Sigamos con la serie de entradas que estoy dedicando a ese puñado de ciudades a las que les he dedicado algún poemario. La comenzamos con Baeza, un trabajo que realmente estaba dedicado a Antonio Machado, y continuamos con los recientes A Asturias y A Granada. Hoy, Badajoz, el poemario número 41 entre los que llevo escritos. Algún día espero escribir algo sobre Sevilla. 

Se trata de la ciudad que más veces he visitado, debido a que allí viven familiares. Y casi siempre ha sido eso, un reunirnos en familia, salir a comer, visitar de pasada tal o cual sitio, pero sin apenas detenernos a conocerla de verdad. Pero un día, como parte de la visita, nos llevaron a ver la Catedral y fue sorprendente el tesoro que tiene guardado entre sus muros, al igual que otros sitios a los que fui prestando más atención. De todas formas, cabe citar como prueba de la mucha atención que siempre se llevaba la familia el que no tengo ninguna foto de lugares típicos de Badajoz; por eso he abierto esta entrada con una canción que Los Chunguitos le dedicaron.
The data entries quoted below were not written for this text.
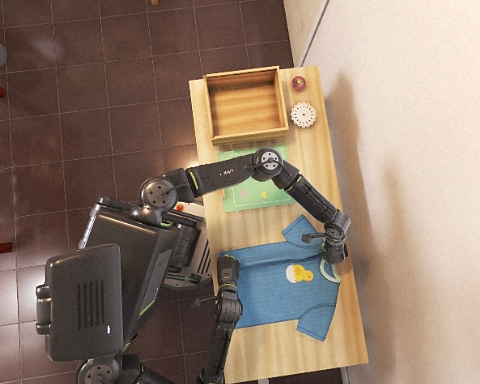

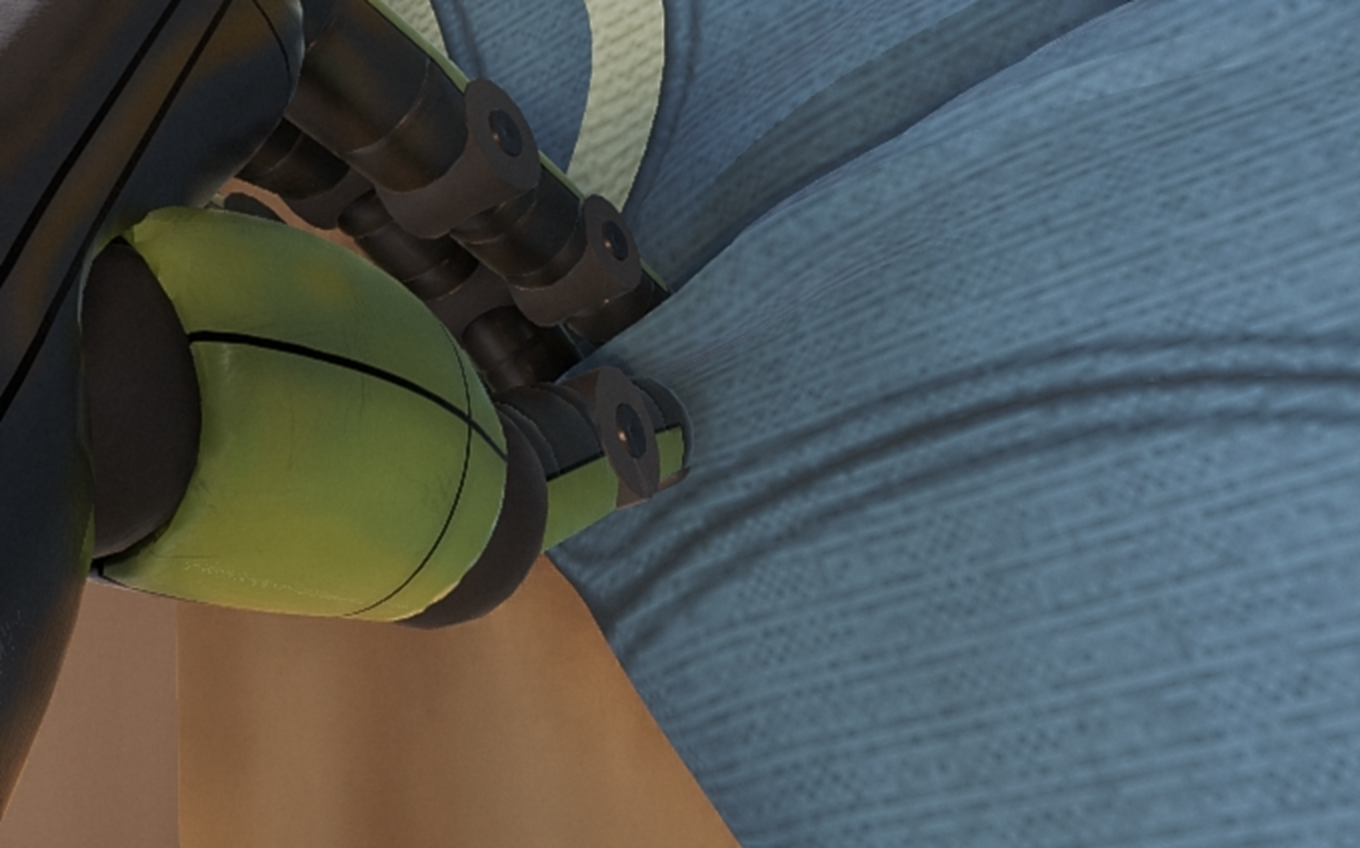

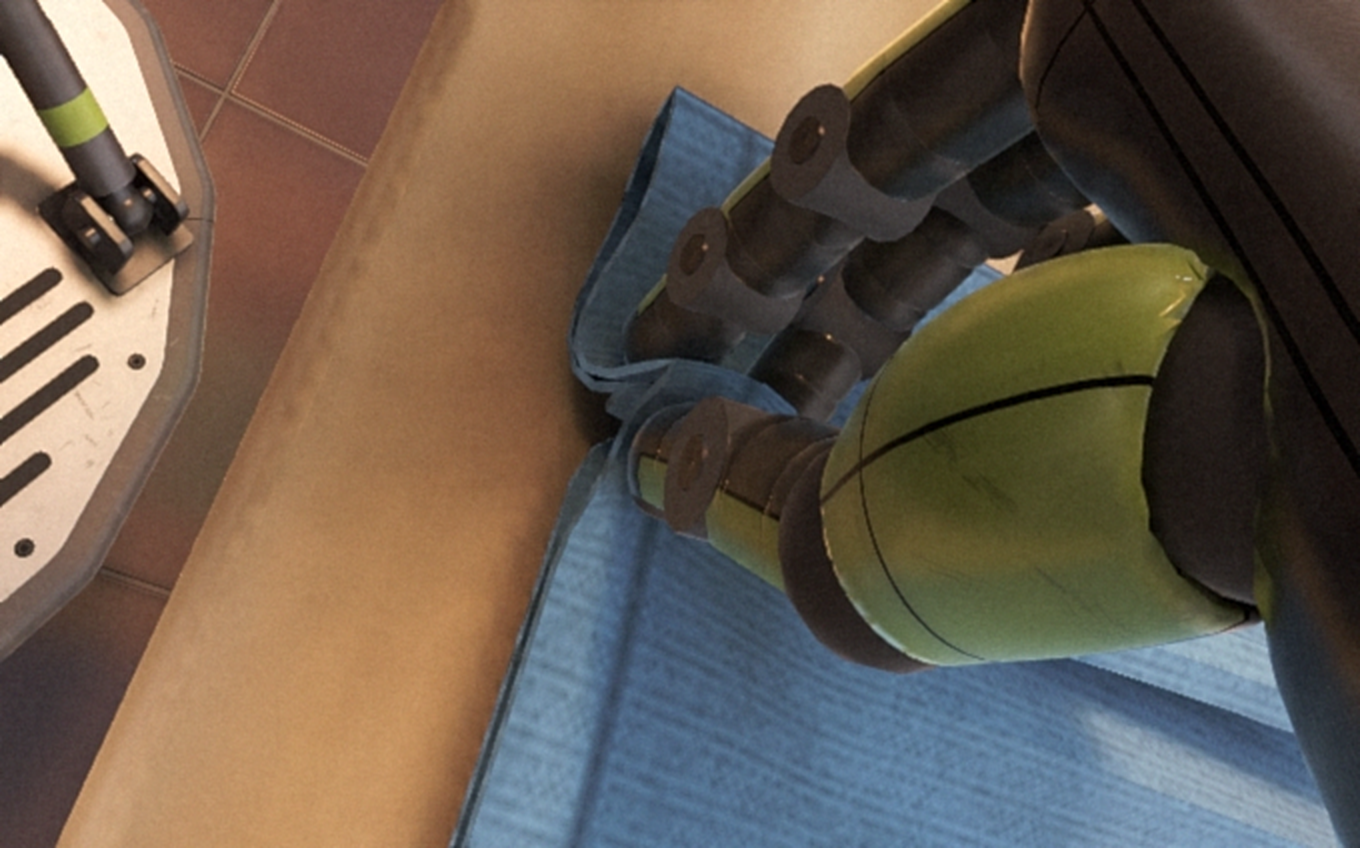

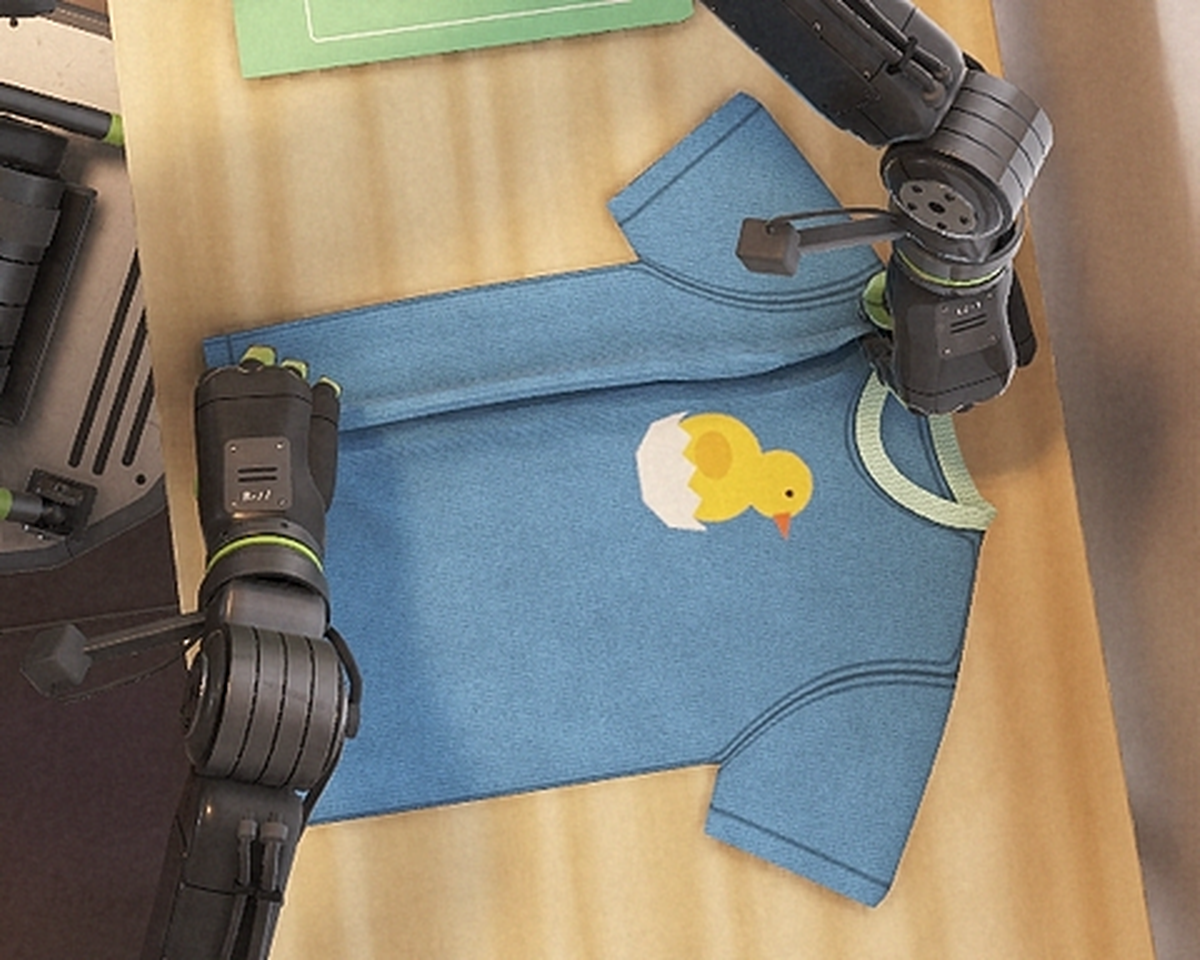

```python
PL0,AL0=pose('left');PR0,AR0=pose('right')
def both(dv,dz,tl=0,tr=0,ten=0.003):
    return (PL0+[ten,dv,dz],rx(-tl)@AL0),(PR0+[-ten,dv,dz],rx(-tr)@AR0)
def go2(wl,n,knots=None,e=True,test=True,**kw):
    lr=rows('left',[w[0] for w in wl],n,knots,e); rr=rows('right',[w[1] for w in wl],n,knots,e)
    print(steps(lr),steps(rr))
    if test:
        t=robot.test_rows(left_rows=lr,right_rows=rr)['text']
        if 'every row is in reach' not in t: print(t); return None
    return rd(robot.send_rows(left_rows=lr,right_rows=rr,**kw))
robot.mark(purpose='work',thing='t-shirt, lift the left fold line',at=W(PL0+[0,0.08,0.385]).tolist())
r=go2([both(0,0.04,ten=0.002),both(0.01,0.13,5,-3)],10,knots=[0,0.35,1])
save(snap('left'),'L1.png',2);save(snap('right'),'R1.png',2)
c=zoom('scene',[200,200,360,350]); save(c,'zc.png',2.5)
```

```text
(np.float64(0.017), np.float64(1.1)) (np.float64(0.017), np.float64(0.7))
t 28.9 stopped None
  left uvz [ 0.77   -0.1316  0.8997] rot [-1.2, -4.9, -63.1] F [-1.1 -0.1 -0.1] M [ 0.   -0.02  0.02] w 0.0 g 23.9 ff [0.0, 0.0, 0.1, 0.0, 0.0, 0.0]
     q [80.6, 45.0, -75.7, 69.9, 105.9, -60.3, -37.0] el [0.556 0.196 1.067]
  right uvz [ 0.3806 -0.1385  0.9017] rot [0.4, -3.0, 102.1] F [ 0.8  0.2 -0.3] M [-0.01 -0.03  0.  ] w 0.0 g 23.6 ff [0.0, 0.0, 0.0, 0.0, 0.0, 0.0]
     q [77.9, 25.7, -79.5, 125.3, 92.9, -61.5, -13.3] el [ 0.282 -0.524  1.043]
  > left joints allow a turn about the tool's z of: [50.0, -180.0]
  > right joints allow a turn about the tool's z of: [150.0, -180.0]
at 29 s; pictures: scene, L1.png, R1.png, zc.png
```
El  poema que quiero copiar aquí se llama A los pies de la encina y lo escribí en junio de 1999, en pleno viaje desde Sevilla, un viaje que en esa ocasión hice en autobús, y consta de tres partes:

1.
La circular sombra de la encina
parece que se agranda
cuando se llenan de melancolía
los confines de mi alma.
Que Extremadura se desvitaliza
como lo hacen sus hombres,
cuando la seca se lleva la vida
de sus clareados bosques.
Para este mal no encuentran medicina
que refresque sus ramas
ni aunque planten mucha psicología
en sus frondosos montes.
¡Quizás si se sentaran
debajo de la encina
a oír la voz de su alma,
otra cosa sería!
 
2.
Como una hoja,
así es la vida,
                                           como una hoja
desguarnecida,
por los vientos
                                           desgarrada y mecida,
en su descenso,
buscando la ría
                                           de su progreso.
Así es la vida,
Como una hoja
                                           Perenne de encina.
 
3.
¡Quién pudiera!,
abarcar los límites de tu tronco
-callado y quieto como tu corteza-,
sintiendo el suave pliegue del esbozo
que dejan tus raíces en la tierra;
¡quién pudiera!
teñir con sus dedos de verde el cielo,
ramificando la naturaleza
de los esplendorosos sentimientos
que entonan sutiles transparencias;
¡Quién pudiera -¿quién?- ser como la encina!,
firme columna de caudal repleta,
kabalístico árbol de la vida
que añora la unión que antes tuviera…

 

Y si quiero decir la verdad, este poema no formaba parte inicialmente del trabajo, sino que es anterior a él, como un mínimo de cinco años. Lo incorporé más tarde, cuando lo rescaté de algunas hojas perdidas en una carpeta no menos perdida. El poemario original, en sí, consta de seis poemas, el último de los cuales está dedicado a la peste. Porque la peste negra asoló Badajoz, como a toda Europa, en el siglo XIV, y más tarde, en 1599, lo hizo la llamada peste atlántica, que ocasionó una mortandad del 20% de la población. Estos fueron unos sucesos de la historia local que me impresionaron vivamente, de modo que este poema que en seguida copio recrea un tanto la situación que entonces se vivió bajo la peste negra.

El aire se hace pobre,
de desperdicios lleno
que inundan los pulmones
y oscurecen el cielo,
aire lleno de ratas
sobre inmóviles cuerpos,
frío de cucarachas
que se llevan sus alientos.
La peste de las calles
llega a los aposentos,
la peste negra se hace
dejando olor a muerte.
 
Las gentes viven en estrechas calles,
la miseria como mesa camilla
en que cada uno de sus cosas sabe
dónde comienzan y dónde terminan.
Con una sobre otra necesidad,
comida y basura juntas se guardan
con los excrementos que da un jornal
de quienes ni tienen hoy ni mañana.
-¡Es la peste, tiene la peste negra!,
una voz se abre paso y se oye su eco
cabalgando veloz de oreja en lengua,
-¡es la peste, que alguien prenda un fuego!,
se corre la voz de esquina en esquina
a impulsos del calor del frío miedo
y cuatro fuegos en las cuatro esquinas
avientan sus miserias y sus muertos.
 
El aire se hace pobre,
lleno de humo y miserias
que ensucian los pulmones
y ojos y manos cierra:
ya no quedan más ratas
escalando los cuerpos
ni quedan cucarachas
negras como el frío viento.
Las calles y las plazas
se han quedado desiertas
y el humo, de fantasmas,
la imaginación llena.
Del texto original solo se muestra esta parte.